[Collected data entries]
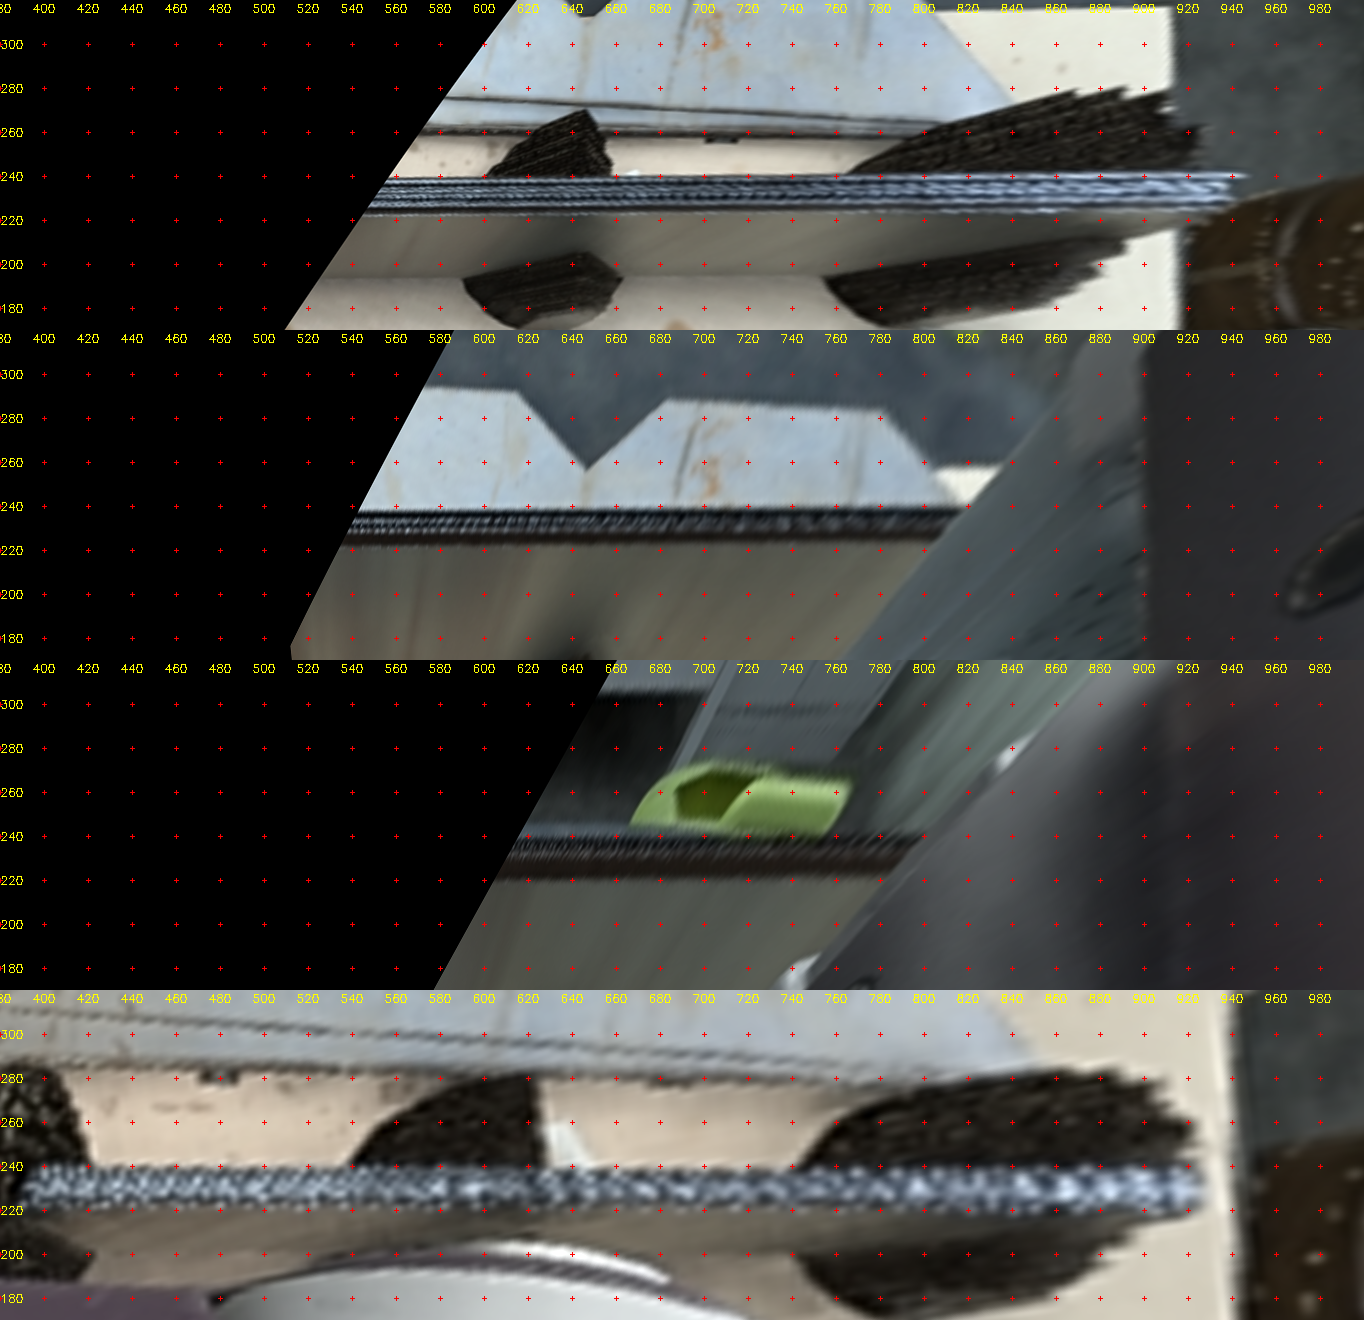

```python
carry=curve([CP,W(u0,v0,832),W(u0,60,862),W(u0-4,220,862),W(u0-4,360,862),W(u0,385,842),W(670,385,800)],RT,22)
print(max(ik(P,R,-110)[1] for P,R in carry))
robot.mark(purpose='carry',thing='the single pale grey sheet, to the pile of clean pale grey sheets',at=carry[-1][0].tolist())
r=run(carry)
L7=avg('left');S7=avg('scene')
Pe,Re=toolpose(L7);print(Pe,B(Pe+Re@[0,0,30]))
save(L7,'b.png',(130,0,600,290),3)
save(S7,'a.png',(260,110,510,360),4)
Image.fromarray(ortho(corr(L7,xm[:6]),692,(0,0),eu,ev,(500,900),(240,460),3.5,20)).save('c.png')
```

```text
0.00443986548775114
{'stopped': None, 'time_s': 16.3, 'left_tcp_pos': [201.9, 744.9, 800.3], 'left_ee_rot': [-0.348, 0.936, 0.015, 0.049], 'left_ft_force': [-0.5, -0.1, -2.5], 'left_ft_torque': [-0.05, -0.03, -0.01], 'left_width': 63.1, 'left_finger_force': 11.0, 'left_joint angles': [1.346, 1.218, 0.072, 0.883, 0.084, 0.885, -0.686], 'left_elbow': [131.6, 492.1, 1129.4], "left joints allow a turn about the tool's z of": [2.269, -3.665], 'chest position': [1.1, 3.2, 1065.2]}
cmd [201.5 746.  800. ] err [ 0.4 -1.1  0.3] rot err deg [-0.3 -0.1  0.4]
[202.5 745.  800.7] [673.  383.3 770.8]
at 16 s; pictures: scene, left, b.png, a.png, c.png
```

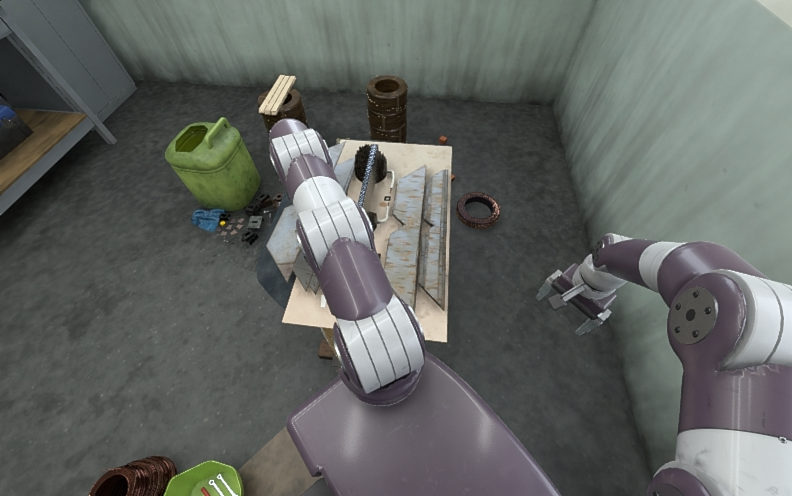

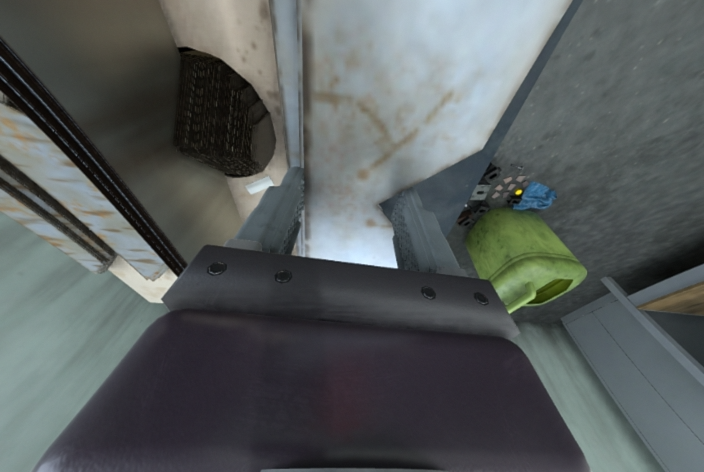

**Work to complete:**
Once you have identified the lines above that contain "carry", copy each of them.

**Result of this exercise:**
carry=curve([CP,W(u0,v0,832),W(u0,60,862),W(u0-4,220,862),W(u0-4,360,862),W(u0,385,842),W(670,385,800)],RT,22)
print(max(ik(P,R,-110)[1] for P,R in carry))
robot.mark(purpose='carry',thing='the single pale grey sheet, to the pile of clean pale grey sheets',at=carry[-1][0].tolist())
r=run(carry)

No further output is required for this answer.